Her hands began to tremble and she quickly curled them into fists. Having lived on campus for nearly five years, she knew a lot of people, especially those in her building which was reserved for graduate and certain exchange students. At the very least, she knew them well enough to call them by name and to chat about the weather. So no matter who the victim was, this felt personal.
“Let’s go.” Chase grasped her by the elbow and shouldered them through the crowd until they were halted by a state officer.
“Sorry. No one is allowed beyond this point.
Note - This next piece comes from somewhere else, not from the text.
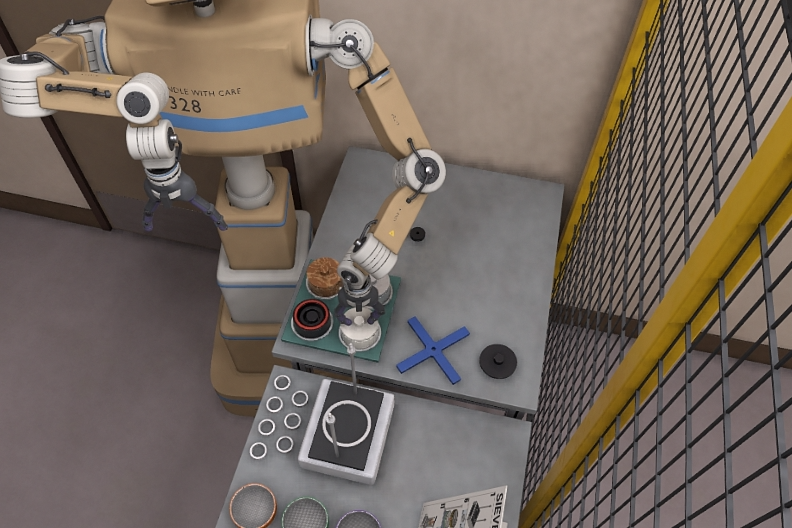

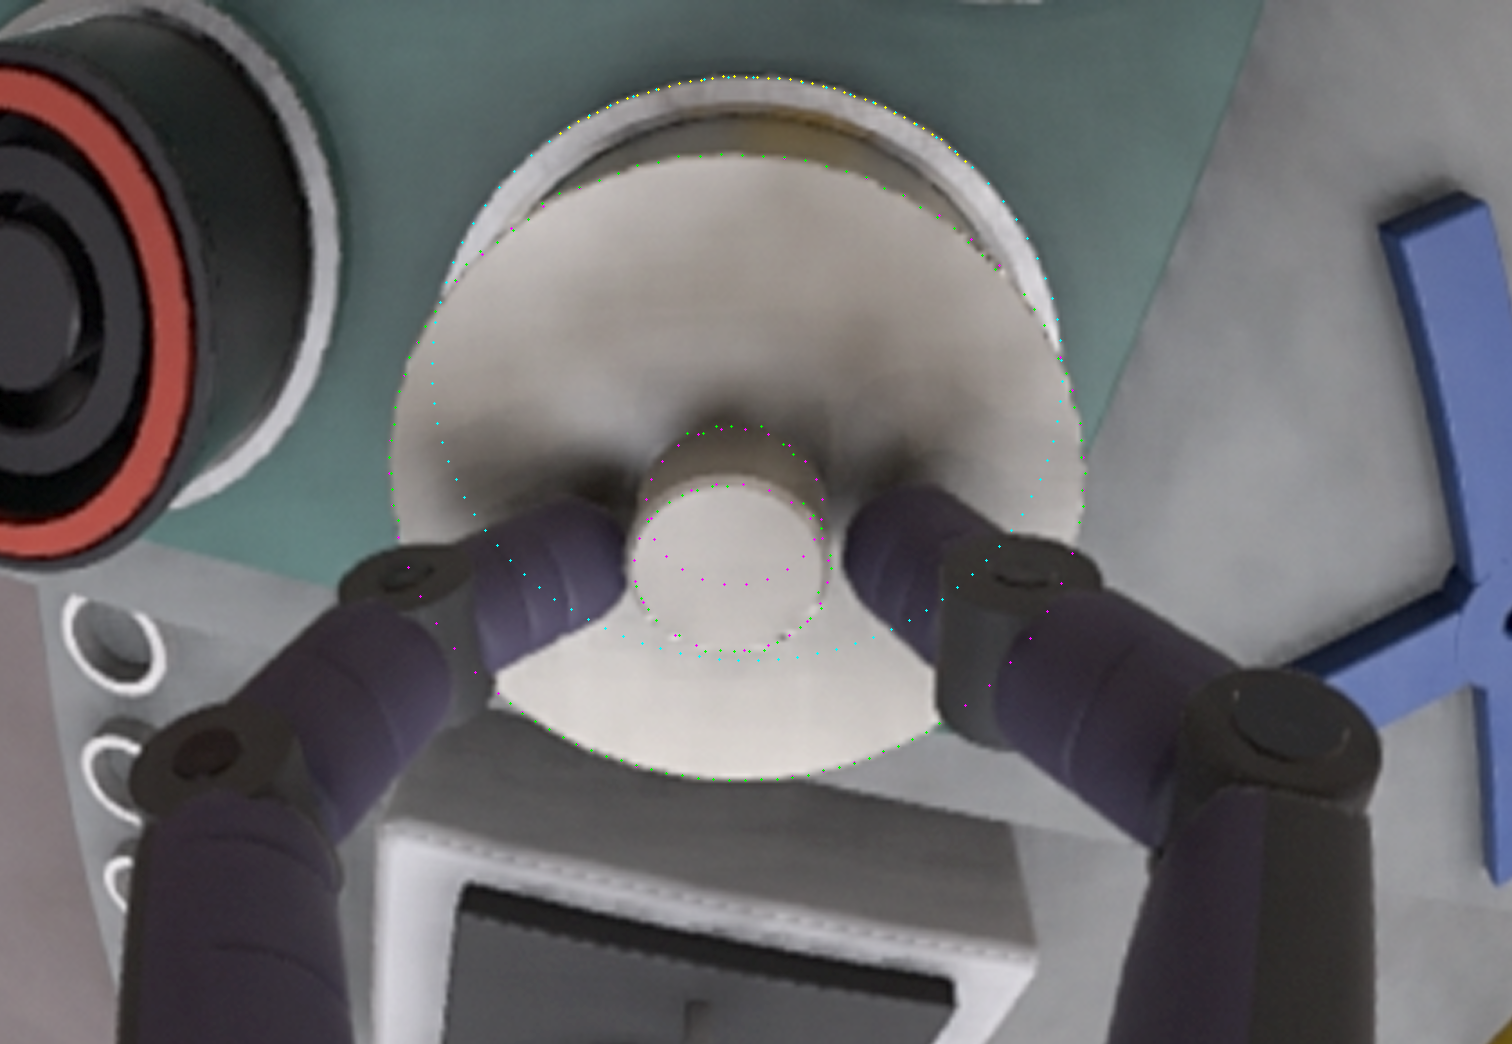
You have to stay back.” His shoulders were nearly as wide as a yard stick. He held out an arm and glared down at them with a stare meant to stop a trained Doberman Pinscher dead in its tracks.
Fully displaying her angst, Emma shouldered her way in front of Chase. “I live in the building. On the second floor. Apartment 212.” Her voice shook, despite her attempt to keep it in check, and by the way the officer’s gaze softened slightly, he’d heard it too.
“Sorry, mam.”
His tongue skimmed his lips.
Her lungs gripped her last breath.
“I can’t let anyone in there until I’m told the crime scene is secure,” he stated calmly.
“We understand,” Chase answered for them.
She glared over her shoulder at him. What was he saying? She had to get inside. Hadn’t Chase seen the flicker of sympathy in the man’s eyes? Something was terribly wrong.
Emma shifted her bag on her shoulder and dug her cell phone out of her jacket pocket. “I’m going to call Nanette. Maybe she can tell us more about what is going on.”
Their apartment was on the court side of the building and not in view from where they stood. The phone rang once, twice, three times before she received a masculine hello.
Her eyes darted to Chase who studied the entrance to her apartment building.
“Hello.” The voice demanded attention, but she couldn’t utter a sound.
She grabbed Chase’s hoodie. Its material filled her fists. He glanced down at her. And then again.